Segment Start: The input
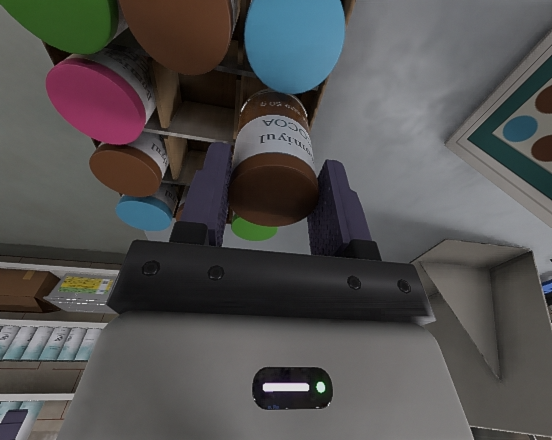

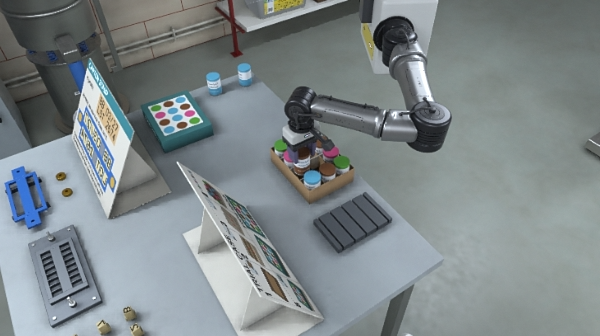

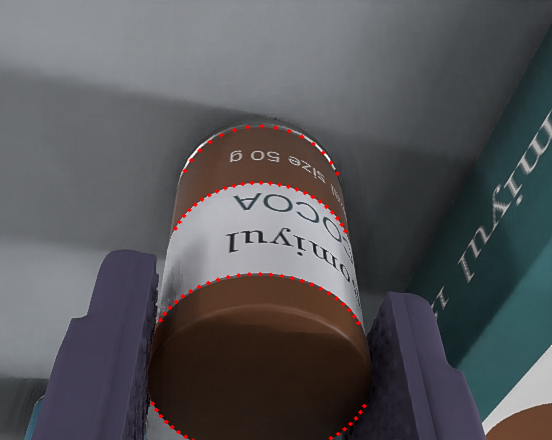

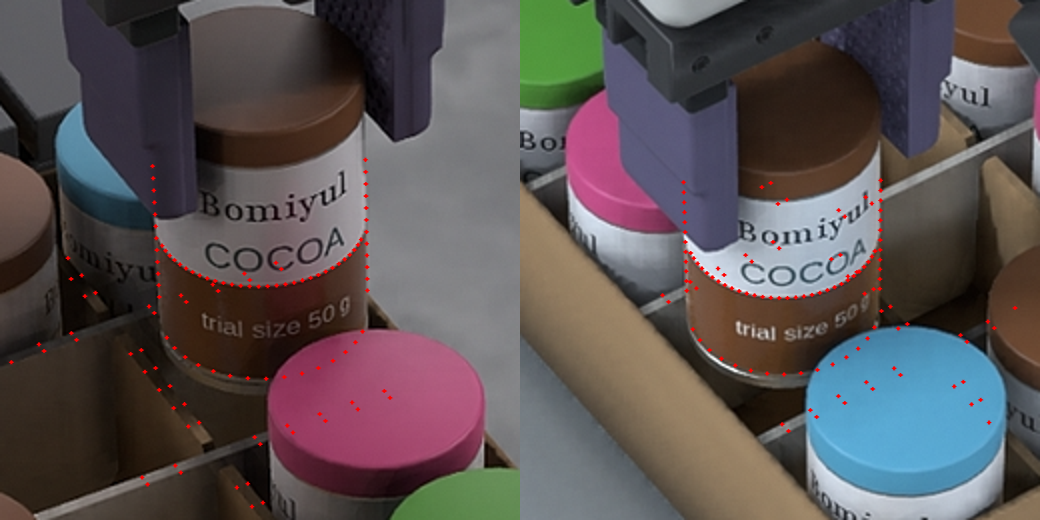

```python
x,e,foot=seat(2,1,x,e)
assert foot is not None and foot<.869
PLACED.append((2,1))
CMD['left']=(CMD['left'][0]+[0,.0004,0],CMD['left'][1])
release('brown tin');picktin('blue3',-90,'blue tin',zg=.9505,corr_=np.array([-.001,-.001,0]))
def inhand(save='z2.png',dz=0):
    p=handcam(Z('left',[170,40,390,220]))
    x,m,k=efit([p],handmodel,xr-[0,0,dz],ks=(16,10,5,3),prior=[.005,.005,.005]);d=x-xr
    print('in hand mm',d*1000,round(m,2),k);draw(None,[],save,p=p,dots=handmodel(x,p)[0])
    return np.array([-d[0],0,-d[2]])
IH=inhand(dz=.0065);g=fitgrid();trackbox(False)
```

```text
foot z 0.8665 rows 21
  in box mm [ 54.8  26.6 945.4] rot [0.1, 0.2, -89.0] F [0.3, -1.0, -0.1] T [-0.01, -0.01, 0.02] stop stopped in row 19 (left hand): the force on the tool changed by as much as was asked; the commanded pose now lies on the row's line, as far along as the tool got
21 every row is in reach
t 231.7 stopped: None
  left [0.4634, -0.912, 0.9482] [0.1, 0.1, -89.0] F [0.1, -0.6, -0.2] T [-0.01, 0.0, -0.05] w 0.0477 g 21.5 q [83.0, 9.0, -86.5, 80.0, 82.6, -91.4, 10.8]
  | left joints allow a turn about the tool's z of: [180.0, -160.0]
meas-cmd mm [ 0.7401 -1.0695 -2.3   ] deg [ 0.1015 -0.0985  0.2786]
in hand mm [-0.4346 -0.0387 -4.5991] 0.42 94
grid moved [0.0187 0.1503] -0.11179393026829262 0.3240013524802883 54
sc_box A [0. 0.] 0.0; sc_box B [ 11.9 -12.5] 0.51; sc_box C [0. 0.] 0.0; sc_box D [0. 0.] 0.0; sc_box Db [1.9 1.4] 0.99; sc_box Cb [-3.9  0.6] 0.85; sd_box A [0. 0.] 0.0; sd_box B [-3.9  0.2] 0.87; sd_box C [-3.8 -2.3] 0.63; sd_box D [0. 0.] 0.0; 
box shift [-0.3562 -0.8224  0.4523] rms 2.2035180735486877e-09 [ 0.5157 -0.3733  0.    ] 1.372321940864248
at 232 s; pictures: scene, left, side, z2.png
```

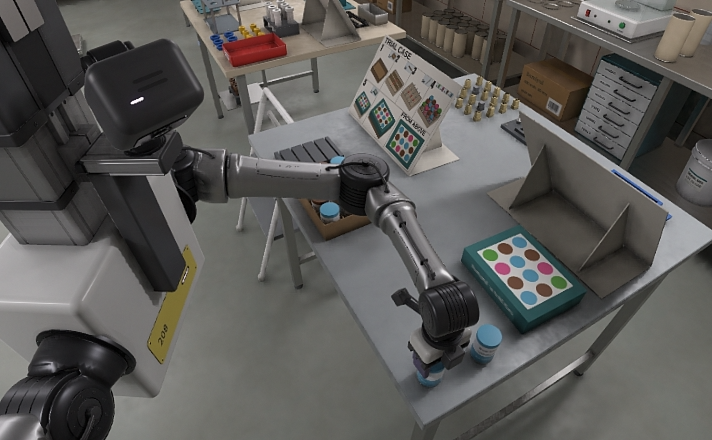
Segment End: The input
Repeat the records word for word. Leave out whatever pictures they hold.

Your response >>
```python
x,e,foot=seat(2,1,x,e)
assert foot is not None and foot<.869
PLACED.append((2,1))
CMD['left']=(CMD['left'][0]+[0,.0004,0],CMD['left'][1])
release('brown tin');picktin('blue3',-90,'blue tin',zg=.9505,corr_=np.array([-.001,-.001,0]))
def inhand(save='z2.png',dz=0):
    p=handcam(Z('left',[170,40,390,220]))
    x,m,k=efit([p],handmodel,xr-[0,0,dz],ks=(16,10,5,3),prior=[.005,.005,.005]);d=x-xr
    print('in hand mm',d*1000,round(m,2),k);draw(None,[],save,p=p,dots=handmodel(x,p)[0])
    return np.array([-d[0],0,-d[2]])
IH=inhand(dz=.0065);g=fitgrid();trackbox(False)
```

```text
foot z 0.8665 rows 21
  in box mm [ 54.8  26.6 945.4] rot [0.1, 0.2, -89.0] F [0.3, -1.0, -0.1] T [-0.01, -0.01, 0.02] stop stopped in row 19 (left hand): the force on the tool changed by as much as was asked; the commanded pose now lies on the row's line, as far along as the tool got
21 every row is in reach
t 231.7 stopped: None
  left [0.4634, -0.912, 0.9482] [0.1, 0.1, -89.0] F [0.1, -0.6, -0.2] T [-0.01, 0.0, -0.05] w 0.0477 g 21.5 q [83.0, 9.0, -86.5, 80.0, 82.6, -91.4, 10.8]
  | left joints allow a turn about the tool's z of: [180.0, -160.0]
meas-cmd mm [ 0.7401 -1.0695 -2.3   ] deg [ 0.1015 -0.0985  0.2786]
in hand mm [-0.4346 -0.0387 -4.5991] 0.42 94
grid moved [0.0187 0.1503] -0.11179393026829262 0.3240013524802883 54
sc_box A [0. 0.] 0.0; sc_box B [ 11.9 -12.5] 0.51; sc_box C [0. 0.] 0.0; sc_box D [0. 0.] 0.0; sc_box Db [1.9 1.4] 0.99; sc_box Cb [-3.9  0.6] 0.85; sd_box A [0. 0.] 0.0; sd_box B [-3.9  0.2] 0.87; sd_box C [-3.8 -2.3] 0.63; sd_box D [0. 0.] 0.0; 
box shift [-0.3562 -0.8224  0.4523] rms 2.2035180735486877e-09 [ 0.5157 -0.3733  0.    ] 1.372321940864248
at 232 s; pictures: scene, left, side, z2.png
```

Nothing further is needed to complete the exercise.